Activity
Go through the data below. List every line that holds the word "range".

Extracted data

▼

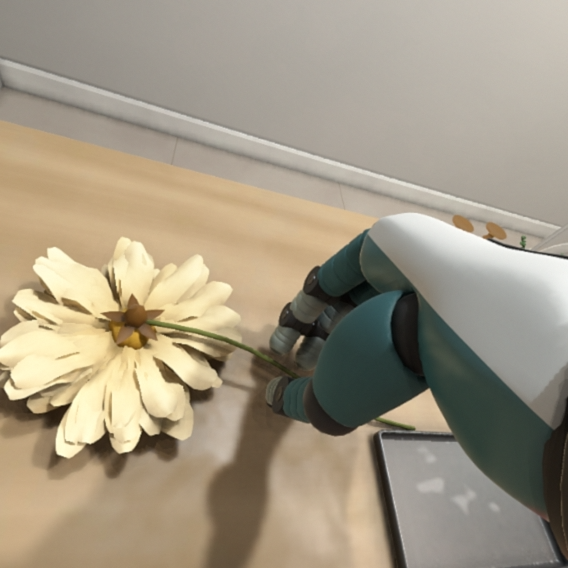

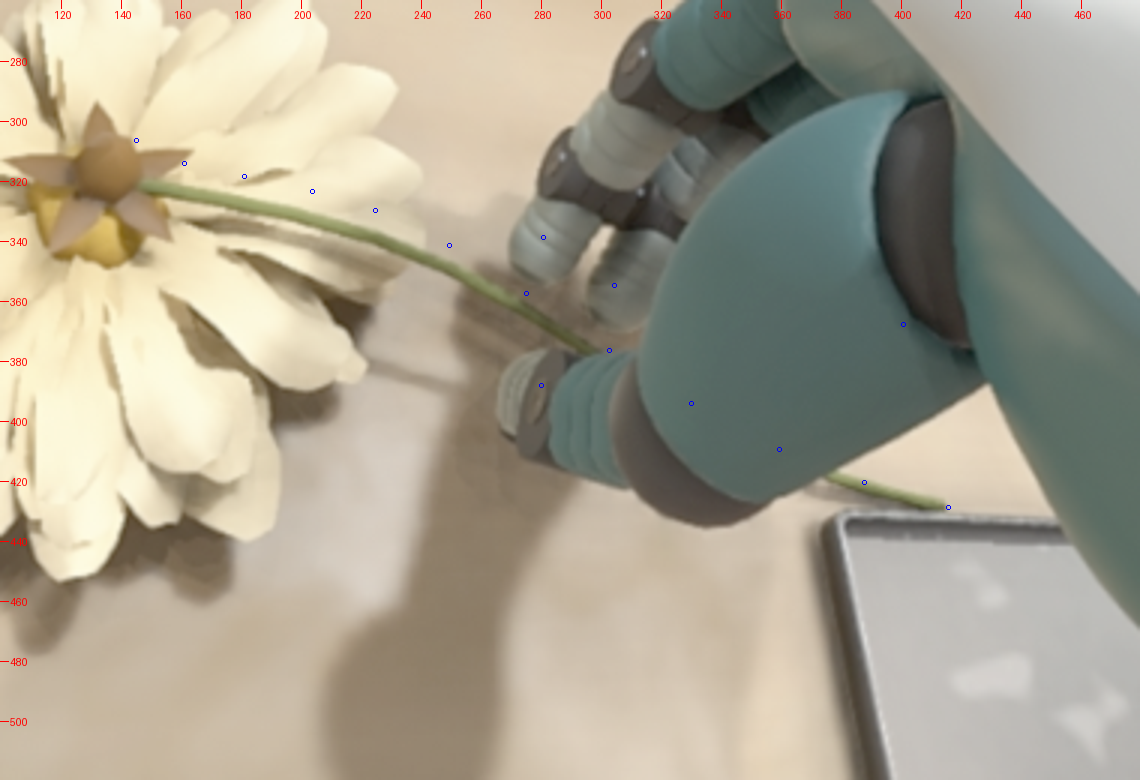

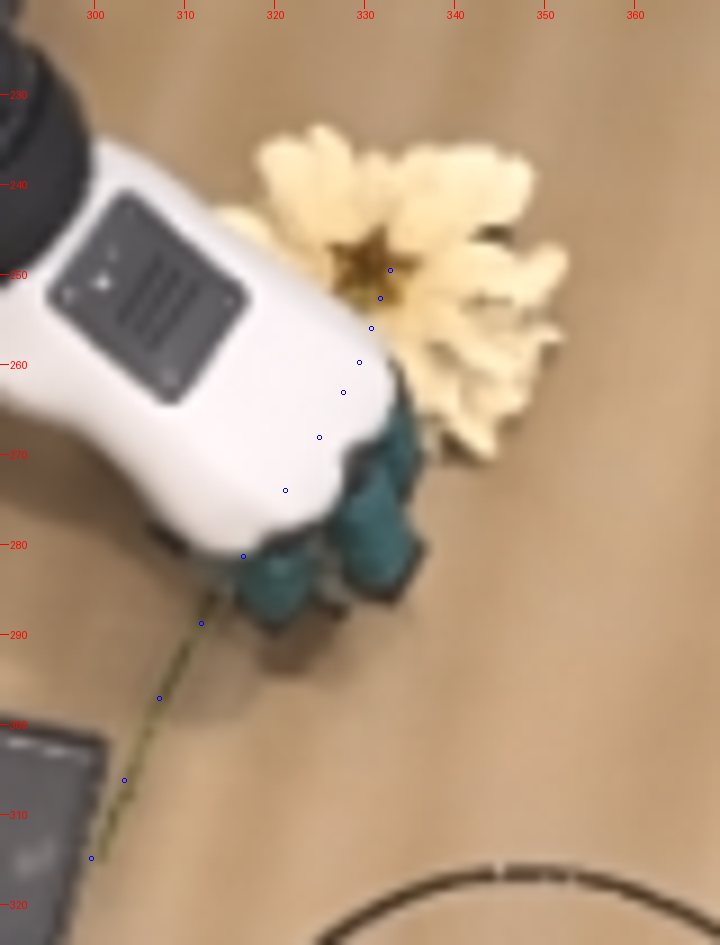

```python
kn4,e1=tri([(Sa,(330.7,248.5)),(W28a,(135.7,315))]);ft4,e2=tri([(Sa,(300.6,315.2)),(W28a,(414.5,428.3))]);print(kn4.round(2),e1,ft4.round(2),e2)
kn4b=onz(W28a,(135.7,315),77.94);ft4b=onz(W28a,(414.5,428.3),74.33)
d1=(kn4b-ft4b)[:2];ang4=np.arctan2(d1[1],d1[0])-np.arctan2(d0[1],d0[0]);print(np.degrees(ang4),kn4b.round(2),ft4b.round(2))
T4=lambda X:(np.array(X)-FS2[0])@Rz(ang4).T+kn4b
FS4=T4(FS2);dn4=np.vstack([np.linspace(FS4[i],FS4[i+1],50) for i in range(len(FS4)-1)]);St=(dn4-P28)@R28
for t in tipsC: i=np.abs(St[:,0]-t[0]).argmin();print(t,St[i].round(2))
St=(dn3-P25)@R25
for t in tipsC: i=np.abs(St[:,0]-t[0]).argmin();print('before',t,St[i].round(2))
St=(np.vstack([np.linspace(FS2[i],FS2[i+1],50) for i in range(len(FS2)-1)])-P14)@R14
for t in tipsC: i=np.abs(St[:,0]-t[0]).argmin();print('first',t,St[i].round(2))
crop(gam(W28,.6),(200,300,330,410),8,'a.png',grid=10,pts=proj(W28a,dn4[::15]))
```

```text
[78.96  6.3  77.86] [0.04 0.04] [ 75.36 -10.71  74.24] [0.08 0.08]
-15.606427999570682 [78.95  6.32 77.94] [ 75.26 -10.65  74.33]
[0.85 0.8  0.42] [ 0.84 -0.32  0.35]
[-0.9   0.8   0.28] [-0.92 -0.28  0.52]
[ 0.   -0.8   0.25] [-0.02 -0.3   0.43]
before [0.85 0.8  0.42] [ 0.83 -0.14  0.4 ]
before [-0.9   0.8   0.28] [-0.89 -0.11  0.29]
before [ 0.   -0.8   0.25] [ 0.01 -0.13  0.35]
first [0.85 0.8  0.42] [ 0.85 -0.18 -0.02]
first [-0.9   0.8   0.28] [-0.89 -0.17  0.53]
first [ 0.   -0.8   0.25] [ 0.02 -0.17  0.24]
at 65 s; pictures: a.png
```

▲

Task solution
FS4=T4(FS2);dn4=np.vstack([np.linspace(FS4[i],FS4[i+1],50) for i in range(len(FS4)-1)]);St=(dn4-P28)@R28
St=(np.vstack([np.linspace(FS2[i],FS2[i+1],50) for i in range(len(FS2)-1)])-P14)@R14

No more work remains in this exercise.